見幾乎所有人都像看猴子似的在看這三名罪犯,李安知道必須儘快將這三個傢伙押走,否則,營地將永遠無法安定下來,尤其是受害人和被害人的親人朋友,他們的情緒是最難安定下來的。
“來人,將他們三個押入囚車,送回王宮,隨時準備處死。”
訶陵國國王下達了命令。
訶陵國的一千援兵已經抵達,實力已經足夠雄厚,特意調出五十人負責押送,以防止路上出現不可預知的危險。
唐軍的海路兵馬,已經抵達西面的港口,陸路的兵馬還有一天就能抵達了,也就是說,再過一日,李安就要率領麾下大軍離開訶陵國,前往下一個小國視察了。
訶陵國國王已經盡力多送一些禮品給李安了,只要他能夠準備的,他都準備了,以顯示他對大唐官員的誠意。
“我訶陵國百姓一向溫和,怎麼會出現這樣的事情呢?就算肚子餓一些,也不能吃人肉啊!真是豈有此理。”
訶陵國國王非常想不通,治下的子民怎麼會出現吃人的現象呢?而且,還是殘忍的將無辜之人殺害,這太讓他想不通了。
當然,國王的肚子從來就沒有餓過,他自然是想不通了,不明白人餓了之後的瘋狂。
“不對,這三個人一定是野人留下的野種,只有野人才會殺人和吃人,他們是野人留下的種。

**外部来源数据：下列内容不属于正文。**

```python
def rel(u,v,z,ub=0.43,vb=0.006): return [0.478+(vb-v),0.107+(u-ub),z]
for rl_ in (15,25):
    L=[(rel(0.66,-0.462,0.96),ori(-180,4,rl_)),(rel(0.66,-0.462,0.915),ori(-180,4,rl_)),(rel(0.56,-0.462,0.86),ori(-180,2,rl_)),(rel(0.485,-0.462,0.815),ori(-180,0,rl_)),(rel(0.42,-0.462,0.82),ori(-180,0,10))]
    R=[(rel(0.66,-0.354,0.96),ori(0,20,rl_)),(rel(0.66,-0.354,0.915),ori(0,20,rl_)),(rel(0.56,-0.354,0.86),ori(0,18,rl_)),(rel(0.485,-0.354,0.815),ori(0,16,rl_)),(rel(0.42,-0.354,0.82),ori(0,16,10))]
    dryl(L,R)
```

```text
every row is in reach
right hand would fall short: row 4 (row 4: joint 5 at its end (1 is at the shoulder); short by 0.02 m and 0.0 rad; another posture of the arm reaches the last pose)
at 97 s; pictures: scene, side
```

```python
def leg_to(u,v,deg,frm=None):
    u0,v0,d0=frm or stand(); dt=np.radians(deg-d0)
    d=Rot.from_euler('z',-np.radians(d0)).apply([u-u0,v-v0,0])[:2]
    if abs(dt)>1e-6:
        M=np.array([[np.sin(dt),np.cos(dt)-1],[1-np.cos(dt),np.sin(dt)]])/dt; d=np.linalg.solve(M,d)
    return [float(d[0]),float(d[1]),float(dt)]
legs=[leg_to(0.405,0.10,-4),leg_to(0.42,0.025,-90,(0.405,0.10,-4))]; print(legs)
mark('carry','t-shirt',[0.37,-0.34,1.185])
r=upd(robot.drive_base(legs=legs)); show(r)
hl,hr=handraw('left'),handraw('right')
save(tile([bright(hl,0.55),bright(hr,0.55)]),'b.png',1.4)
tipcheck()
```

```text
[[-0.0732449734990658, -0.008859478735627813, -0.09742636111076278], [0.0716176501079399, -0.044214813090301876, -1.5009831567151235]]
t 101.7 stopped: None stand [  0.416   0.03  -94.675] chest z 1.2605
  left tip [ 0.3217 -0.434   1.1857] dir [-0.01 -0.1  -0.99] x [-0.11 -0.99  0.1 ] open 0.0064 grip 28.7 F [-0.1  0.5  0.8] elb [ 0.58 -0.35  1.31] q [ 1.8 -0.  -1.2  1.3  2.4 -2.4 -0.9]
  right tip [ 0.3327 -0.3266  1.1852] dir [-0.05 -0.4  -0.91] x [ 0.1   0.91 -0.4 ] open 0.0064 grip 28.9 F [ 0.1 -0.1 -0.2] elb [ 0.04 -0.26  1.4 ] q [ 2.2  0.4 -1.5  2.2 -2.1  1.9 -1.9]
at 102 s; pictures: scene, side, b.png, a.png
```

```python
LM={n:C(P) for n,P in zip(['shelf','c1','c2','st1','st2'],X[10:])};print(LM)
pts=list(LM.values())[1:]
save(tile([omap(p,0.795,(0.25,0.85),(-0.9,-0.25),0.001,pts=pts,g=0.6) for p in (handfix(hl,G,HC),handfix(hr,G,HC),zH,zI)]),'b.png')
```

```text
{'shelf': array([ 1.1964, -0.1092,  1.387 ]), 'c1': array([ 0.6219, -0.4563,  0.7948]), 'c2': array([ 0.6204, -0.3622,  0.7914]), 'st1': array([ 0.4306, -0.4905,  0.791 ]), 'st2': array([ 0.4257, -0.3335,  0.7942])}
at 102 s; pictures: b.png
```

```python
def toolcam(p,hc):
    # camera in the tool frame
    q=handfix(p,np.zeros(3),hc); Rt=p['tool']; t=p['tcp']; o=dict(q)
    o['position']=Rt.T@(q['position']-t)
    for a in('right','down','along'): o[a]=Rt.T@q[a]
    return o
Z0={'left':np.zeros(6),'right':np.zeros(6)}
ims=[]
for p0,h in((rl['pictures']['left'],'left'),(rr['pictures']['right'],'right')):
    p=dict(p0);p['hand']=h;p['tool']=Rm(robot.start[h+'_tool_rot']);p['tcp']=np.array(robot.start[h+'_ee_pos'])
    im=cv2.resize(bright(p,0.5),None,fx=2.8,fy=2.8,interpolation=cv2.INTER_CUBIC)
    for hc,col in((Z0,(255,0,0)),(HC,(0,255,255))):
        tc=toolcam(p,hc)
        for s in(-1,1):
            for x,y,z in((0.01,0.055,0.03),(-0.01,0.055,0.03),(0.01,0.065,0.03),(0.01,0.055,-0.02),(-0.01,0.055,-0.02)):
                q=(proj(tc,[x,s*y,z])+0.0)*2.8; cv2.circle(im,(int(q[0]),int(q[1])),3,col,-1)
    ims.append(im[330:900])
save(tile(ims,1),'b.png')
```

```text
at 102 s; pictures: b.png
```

”
訶陵國國王突然想到了什麼,表情肯定的說道。
這三個人到底是誰的種,是普通百姓的子女,還是野人外出侵犯當地女子留下的,這個誰都說不好,也無法肯定,其實,人心壞了就是壞了,與人種有什麼關係,任何一個民族都有好人,也同樣都有壞人。
而訶陵國國王之所以如此肯定對方是野人留下的種,不過是爲了體現自身種族的優越性,想將這些作惡的傢伙踢出他的種族,從而就可以標榜自己的種族是何等的優秀。
李安嘴角淡然一笑,什麼話都沒有說。
不過,李安對訶陵國後世子民的所作所爲還是非常瞭解的,這個地方因爲地處熱帶,老百姓的智商估計是被太陽給烤壞了,普遍都比較愚笨,不論做什麼都難以產生較好的成績。
而華夏子民都比較聰明,智商普遍較高,如此,很多進入訶陵國的華夏子民,很快就成爲了最有錢的富裕階層,從而讓訶陵國的土著非常的眼紅。
這些不學無術的底層人,越來越看不慣華夏子民的高高在上,他們不去反思自己的無能,反而在某些極端人士的帶領下,走上了暴力的道路。
這些土著人拿着兇器,到處砍殺華夏子民,最多的一次,大約砍殺了一百多萬華夏子民。
可憐的華夏子民,在訶陵國這塊土地上遭受了極大的損失,一百萬冤魂在這片大地上回響,而孱弱的祖國卻沒有能力爲他們做主,實在是天大的悲哀。
當然,後世的華夏子民之所以會被土著屠戮,一方面是太過於優秀,被土著嫉妒和憎恨了,另一方面,是因爲祖國不夠強大,不能爲他們撐腰,這才導致了他們的悲劇。
但不論怎麼說,能夠屠戮百萬異族的民族,肯定不是什麼好鳥。
所以說,李安並不是很喜歡訶陵國,之所以顯得友好,完全是爲了大唐的利益,反正如今大唐帝國是足夠強大的,完全不用擔心大唐商人來到訶陵國會被欺負,若真的發生這樣的事情,李安發誓一定派遣一支遠征軍,將訶陵國給滅了,直接在這裡置縣。